Em 3 de novembro, Andrade encaminha email a Gim com a minuta do
contrato, para ser assinado em Goiânia (GO), e um pedido para serem
fornecidos os documentos dos sócios. Seriam 30% para Chierice, 30% para a
HTS Gestão de Investimentos, firma do filho do ex-senador, e o restante
para outras pessoas. O professor disse que nunca recebeu esse contrato,
embora tenha autorizado, após insistência, receber um documento da
equipe do ex-senador para análise.
A reportagem do Correio não localizou Clodoaldo Andrade.
Esse senhor me ofereceu para fazer sociedade no comércio dessas cápsulas”
Gilberto Chierice, professor aposentado da Universidade de São Paulo
O misterioso Fernando
O publicitário Paulo Roxo, denunciado pelo Ministério Público como
operador de Gim Argello (PTB-AL), encaminhou ao ex-senador uma notícia
de jornal indicando negociações de cargos no segundo mandato de Dilma
Rousseff. Àquela época, o ex-parlamentar já estava sem mandato.

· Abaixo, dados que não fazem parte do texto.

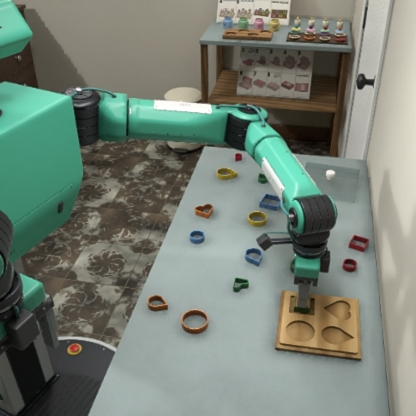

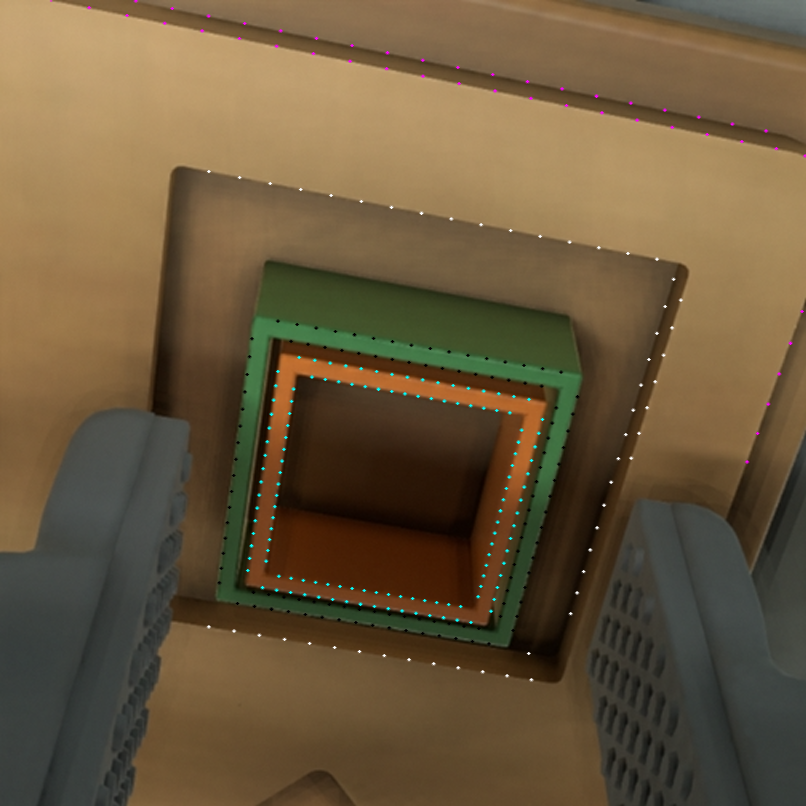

Roxo
cita a articulação do vice-presidente, Michel Temer, que, em maio de
2015, cuidava de tentar aprovar o ajuste fiscal no Congresso. Em 5 de
maio do ano passado, o publicitário avisa Gim, por correio eletrônico,
de notícia da Folha de S.Paulo sobre 120 cargos à espera de nomeações.
Ele explica que 50 nomeações sairiam naquela mesma semana e havia outras
70 “na fila, tudo via vice”.
“Precisamos saber se houve aquela conversa do Fernando com ele”, diz
Roxo no email. “Vc conseguiu falar com ele e saber se eles já tinham se
falado?”, pergunta o publicitário a Gim. Procurado, o advogado de Roxo,
Daniel Gerber, não quis esclarecer a qual Fernando seu cliente se
referia porque o material apreendido é sigiloso.
A assessoria do Planalto afirmou ao Correio que Michel Temer não se
recorda de um eventual pedido de cargos por parte de Gim e disse crer
que, se isso aconteceu, foi por meio de outra pessoa, porque Argello não
era mais parlamentar. A reportagem procurou a assessoria do senador
Fernando Collor (ex-PTB, hoje no PTC-AL), mas ela não esclareceu se ele
fez algum pedido em nome do ex-senador. Interlocutores de Collor
disseram que ele não obteve cargos em nome de Gim.
Da mesma forma, o ex-senador disse a interlocutores ouvidos pelo
Correio que tem “zero cargos” no governo de Dilma ou de Michel Temer.